Three Lessons from Three Years of the Global Risk Financing Facility
In 2017, a World Bank team met with donor partners from Germany and the United Kingdom to discuss how to shape the future global disaster risk finance agenda. The Caribbean, and parts of Latin America and the USA had just been hit by a series of devastating hurricanes, costing thousands of lives, and leaving affected countries with the highest ever recorded damages. As natural disasters and climate shocks increasingly threatened lives, assets, and livelihoods — especially poor and vulnerable countries, the question became: What more could be done to boost their financial preparedness?
The three parties decided to put in place a game-changing solution, specifically a vehicle that could provide technical assistance and expertise to partner countries, as well as systems to implement disaster risk financing solutions. This support would be coupled with significant grant financing to actually develop and implement these solutions.

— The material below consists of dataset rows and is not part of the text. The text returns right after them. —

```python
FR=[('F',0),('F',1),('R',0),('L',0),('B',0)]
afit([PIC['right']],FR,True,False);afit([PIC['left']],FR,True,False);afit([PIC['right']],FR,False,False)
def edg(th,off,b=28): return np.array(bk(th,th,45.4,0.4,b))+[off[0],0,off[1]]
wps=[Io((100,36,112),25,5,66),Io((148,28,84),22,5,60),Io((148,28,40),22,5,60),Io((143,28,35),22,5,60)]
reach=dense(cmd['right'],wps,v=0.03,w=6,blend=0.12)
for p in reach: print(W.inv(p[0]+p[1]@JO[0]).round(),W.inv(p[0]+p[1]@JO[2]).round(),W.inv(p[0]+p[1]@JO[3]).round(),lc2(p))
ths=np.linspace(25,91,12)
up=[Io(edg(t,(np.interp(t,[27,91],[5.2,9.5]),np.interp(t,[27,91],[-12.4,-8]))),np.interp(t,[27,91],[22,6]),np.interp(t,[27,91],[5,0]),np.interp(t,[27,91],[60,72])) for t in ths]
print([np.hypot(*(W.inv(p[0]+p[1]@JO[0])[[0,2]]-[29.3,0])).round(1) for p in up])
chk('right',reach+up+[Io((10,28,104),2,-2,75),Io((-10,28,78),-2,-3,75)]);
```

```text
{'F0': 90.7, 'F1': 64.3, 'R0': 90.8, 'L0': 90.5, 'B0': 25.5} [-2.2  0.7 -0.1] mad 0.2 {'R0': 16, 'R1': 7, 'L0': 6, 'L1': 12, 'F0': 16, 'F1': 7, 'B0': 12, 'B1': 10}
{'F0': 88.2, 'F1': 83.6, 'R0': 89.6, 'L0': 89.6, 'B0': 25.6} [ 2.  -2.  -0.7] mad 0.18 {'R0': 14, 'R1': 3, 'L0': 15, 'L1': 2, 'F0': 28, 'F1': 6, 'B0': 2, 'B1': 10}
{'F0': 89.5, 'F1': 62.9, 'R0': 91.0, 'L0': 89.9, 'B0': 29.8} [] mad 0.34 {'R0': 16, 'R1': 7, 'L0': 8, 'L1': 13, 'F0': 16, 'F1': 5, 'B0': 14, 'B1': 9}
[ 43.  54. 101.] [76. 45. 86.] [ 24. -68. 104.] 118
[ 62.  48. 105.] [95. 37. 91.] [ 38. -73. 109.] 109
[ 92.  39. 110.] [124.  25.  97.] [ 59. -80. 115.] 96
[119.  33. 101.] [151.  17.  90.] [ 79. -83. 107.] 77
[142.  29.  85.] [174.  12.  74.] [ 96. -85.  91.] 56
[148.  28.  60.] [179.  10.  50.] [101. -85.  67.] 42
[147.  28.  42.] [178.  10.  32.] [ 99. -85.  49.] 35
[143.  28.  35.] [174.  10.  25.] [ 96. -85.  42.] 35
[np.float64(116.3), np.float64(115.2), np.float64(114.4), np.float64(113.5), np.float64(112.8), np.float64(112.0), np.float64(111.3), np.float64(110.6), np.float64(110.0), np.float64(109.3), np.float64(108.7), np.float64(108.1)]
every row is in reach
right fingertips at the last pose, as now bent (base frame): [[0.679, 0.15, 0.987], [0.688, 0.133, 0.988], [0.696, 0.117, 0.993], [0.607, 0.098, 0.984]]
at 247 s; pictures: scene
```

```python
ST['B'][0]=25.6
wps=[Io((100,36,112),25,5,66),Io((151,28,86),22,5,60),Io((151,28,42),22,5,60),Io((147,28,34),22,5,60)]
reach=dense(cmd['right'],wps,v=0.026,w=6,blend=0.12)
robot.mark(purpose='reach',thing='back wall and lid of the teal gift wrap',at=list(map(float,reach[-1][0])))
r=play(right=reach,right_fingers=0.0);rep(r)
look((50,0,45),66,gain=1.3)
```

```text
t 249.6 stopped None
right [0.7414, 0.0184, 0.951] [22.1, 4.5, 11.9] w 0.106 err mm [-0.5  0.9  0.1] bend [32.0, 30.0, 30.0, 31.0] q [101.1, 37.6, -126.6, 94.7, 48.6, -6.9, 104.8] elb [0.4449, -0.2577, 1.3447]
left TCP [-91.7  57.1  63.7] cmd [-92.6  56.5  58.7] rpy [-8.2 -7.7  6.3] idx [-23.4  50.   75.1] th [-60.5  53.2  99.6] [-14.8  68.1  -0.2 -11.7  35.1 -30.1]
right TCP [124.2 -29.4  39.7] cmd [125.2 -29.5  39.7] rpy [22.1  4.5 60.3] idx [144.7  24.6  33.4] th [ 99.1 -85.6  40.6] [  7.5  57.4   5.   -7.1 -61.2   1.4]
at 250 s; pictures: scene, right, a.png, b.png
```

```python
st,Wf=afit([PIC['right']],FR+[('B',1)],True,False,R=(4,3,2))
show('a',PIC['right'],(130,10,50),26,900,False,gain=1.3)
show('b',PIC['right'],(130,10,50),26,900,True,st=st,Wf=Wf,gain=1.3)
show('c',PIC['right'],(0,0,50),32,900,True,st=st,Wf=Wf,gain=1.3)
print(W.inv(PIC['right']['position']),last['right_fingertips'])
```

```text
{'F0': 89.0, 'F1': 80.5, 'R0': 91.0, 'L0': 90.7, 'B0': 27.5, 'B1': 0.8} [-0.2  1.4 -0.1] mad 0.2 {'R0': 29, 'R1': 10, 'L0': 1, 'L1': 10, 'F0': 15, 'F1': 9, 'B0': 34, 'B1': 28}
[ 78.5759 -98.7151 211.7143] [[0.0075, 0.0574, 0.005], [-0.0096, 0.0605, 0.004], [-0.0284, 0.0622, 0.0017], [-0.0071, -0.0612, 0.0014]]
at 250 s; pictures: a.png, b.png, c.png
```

Three years later, the World Bank’s Global Risk Financing Facility (GRiF) has assisted dozens of vulnerable countries in improving their financial preparedness by securing access to post-disaster financing. As the latest annual report highlights, the GRiF’s portfolio has grown to 43 projects, valued at over US$200 million. It is also yielding significant results.
During these past three years, GRiF has also learned some important lessons to ensure the success of climate and disaster risk finance and insurance solutions. Three of these lessons are as follows:
Lesson 1: In a world of more frequent and intense disasters, flexibility is key. Through its design, GRiF is able to strengthen financing solutions across a wide range of regions and beyond climate and disaster shocks. This flexibility was pivotal in GRiF being able to swiftly and effectively respond to an emerging threat, the COVID-19 pandemic.
- Today, GRiF supports 11 country projects, including seven countries under the International Development Association (IDA), that is, the World Bank Group’s fund for the poorest countries. Of the seven, four are in fragile, conflict, and violence (FCV)-affected countries. There are also eight global projects focused on improving data, analytics, and country capacity for implementing innovative financial solutions.
- Being able to adapt to specific financing needs has enabled GRiF to provide US$12 million to capitalize a partial portfolio credit guarantee scheme in Burkina Faso as part of a US$100 million financial inclusion project, which will provide a lifeline to 2,000 micro, small and medium enterprises (MSMEs) that are affected by the COVID-19 pandemic.
- A GRiF grant of US$16.5 million enabled Jamaica, a small island developing state, to issue its first catastrophe bond. This bond provides financial protection of up to US$185 million against losses from named storms for three Atlantic tropical cyclone seasons until the end of December 2023.
- GRiF is also being used to strengthen shock-responsive social safety net programs in Malawi and Sierra Leone.
Photo Credit: Dominic Chavez/World Bank
Lesson 2: Risk financing is evolving; thus, innovation is key to improving design and implementing solutions. GRiF collaborates with new partners, such as the European Space Agency, to link the latest technology with on-the-ground operations, supporting governments in using state-of-the-art analytics to support better decision-making.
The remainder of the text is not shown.